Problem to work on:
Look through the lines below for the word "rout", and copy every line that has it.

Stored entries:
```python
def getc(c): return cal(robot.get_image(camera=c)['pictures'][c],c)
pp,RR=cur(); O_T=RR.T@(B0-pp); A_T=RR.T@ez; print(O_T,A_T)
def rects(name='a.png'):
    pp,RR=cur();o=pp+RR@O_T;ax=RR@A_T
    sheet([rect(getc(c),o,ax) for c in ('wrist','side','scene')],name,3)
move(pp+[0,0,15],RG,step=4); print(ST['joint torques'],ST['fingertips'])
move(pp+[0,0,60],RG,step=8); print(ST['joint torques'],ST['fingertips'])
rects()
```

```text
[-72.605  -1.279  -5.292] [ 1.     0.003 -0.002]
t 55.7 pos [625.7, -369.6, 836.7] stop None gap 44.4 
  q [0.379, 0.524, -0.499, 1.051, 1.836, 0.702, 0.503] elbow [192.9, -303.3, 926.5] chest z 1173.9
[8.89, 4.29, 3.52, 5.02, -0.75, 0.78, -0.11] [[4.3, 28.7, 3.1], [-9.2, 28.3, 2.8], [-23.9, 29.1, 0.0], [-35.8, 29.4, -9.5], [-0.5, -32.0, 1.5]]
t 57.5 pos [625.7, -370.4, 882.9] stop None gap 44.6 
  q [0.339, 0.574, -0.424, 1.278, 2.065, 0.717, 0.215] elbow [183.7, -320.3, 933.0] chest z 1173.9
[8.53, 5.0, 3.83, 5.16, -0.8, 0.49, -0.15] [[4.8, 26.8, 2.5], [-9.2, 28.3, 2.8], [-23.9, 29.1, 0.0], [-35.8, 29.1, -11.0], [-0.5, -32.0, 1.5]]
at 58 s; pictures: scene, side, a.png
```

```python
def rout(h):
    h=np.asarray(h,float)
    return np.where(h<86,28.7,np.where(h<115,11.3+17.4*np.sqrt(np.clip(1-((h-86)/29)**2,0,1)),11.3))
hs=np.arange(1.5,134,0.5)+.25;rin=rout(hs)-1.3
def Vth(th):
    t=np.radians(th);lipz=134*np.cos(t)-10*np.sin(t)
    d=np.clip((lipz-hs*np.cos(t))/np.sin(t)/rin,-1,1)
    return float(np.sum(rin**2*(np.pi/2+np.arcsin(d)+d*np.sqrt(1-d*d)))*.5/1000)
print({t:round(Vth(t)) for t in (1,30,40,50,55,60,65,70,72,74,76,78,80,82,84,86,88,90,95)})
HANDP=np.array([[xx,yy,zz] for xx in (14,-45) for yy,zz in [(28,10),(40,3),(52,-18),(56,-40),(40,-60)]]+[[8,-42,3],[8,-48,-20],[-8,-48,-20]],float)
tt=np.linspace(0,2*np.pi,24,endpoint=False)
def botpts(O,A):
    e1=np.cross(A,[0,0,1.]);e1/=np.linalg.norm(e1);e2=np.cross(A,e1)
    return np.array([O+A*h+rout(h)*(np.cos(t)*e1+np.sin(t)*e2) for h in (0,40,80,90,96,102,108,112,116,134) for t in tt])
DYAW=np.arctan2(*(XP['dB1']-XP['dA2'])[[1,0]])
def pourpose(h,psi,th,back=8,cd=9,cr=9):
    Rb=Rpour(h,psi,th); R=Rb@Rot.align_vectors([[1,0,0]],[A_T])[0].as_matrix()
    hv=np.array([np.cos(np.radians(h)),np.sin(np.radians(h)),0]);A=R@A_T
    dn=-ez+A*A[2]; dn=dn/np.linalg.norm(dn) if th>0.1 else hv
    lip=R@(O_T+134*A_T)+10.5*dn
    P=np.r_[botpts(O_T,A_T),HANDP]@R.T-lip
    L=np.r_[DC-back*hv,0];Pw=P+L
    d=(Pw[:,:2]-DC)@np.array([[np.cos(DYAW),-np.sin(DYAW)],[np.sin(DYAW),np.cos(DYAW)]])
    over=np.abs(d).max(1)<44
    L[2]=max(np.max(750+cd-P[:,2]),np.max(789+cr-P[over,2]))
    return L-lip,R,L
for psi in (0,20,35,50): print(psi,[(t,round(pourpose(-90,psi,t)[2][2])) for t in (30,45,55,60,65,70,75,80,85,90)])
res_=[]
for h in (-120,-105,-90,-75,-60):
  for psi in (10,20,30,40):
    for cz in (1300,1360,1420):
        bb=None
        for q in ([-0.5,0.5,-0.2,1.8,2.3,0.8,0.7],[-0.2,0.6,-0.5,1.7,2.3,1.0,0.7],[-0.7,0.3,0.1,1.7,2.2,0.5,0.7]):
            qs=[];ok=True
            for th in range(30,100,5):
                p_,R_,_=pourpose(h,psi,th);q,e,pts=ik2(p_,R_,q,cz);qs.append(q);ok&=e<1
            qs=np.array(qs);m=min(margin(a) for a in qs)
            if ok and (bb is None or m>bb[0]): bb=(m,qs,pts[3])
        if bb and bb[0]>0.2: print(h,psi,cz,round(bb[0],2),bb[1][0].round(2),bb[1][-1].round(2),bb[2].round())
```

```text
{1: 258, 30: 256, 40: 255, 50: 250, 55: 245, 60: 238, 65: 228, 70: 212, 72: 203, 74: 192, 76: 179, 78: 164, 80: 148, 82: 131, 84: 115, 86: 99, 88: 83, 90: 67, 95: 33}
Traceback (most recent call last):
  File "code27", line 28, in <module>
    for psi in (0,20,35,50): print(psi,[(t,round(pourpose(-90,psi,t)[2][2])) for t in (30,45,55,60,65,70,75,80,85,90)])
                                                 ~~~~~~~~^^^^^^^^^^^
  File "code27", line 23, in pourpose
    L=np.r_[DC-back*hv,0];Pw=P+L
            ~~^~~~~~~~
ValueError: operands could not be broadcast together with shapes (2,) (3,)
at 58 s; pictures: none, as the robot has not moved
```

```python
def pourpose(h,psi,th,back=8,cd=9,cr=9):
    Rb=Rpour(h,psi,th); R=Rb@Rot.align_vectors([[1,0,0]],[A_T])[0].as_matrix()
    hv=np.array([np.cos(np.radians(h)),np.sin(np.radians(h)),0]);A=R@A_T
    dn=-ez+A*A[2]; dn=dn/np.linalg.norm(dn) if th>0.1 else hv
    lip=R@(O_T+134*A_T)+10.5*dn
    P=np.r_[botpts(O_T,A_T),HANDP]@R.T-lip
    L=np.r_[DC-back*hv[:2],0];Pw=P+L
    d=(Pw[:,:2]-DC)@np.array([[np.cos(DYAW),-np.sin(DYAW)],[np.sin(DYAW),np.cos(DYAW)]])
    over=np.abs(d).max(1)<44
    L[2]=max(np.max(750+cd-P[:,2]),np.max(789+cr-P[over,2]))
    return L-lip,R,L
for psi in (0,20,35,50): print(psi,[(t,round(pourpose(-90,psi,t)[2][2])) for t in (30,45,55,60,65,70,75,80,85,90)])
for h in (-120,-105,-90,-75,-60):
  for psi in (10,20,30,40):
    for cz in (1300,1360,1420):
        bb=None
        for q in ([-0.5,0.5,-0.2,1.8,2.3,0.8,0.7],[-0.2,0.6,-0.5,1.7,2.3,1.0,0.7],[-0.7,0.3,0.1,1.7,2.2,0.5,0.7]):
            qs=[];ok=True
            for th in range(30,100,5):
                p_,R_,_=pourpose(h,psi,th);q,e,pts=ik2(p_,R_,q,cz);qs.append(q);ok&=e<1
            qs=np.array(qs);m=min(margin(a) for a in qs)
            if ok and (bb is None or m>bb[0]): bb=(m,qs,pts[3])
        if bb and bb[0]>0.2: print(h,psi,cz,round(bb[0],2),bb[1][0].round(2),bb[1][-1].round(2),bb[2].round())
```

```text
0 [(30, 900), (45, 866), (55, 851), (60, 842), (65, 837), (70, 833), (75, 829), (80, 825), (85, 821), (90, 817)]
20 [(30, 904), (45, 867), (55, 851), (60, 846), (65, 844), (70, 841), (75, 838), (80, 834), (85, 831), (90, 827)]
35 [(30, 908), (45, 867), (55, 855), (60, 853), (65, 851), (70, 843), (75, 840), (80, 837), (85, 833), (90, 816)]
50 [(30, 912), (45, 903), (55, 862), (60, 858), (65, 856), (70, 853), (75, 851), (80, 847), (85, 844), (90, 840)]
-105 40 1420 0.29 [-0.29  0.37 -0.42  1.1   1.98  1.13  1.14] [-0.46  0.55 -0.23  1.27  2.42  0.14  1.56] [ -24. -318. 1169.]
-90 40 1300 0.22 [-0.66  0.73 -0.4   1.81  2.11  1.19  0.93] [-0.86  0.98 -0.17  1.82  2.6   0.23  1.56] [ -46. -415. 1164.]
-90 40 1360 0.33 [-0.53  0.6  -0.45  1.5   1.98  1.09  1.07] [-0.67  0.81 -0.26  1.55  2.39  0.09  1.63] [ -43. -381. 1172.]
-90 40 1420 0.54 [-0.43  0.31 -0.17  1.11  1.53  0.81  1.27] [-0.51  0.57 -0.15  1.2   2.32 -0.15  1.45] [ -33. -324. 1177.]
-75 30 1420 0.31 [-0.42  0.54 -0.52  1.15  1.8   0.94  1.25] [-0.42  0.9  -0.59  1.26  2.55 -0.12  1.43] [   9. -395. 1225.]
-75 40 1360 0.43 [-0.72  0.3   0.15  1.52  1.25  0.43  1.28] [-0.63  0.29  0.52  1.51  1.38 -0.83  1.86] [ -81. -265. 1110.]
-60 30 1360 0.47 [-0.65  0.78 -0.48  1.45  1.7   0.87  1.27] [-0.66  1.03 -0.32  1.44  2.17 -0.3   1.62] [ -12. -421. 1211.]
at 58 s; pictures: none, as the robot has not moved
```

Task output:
def rout(h):
hs=np.arange(1.5,134,0.5)+.25;rin=rout(hs)-1.3
    return np.array([O+A*h+rout(h)*(np.cos(t)*e1+np.sin(t)*e2) for h in (0,40,80,90,96,102,108,112,116,134) for t in tt])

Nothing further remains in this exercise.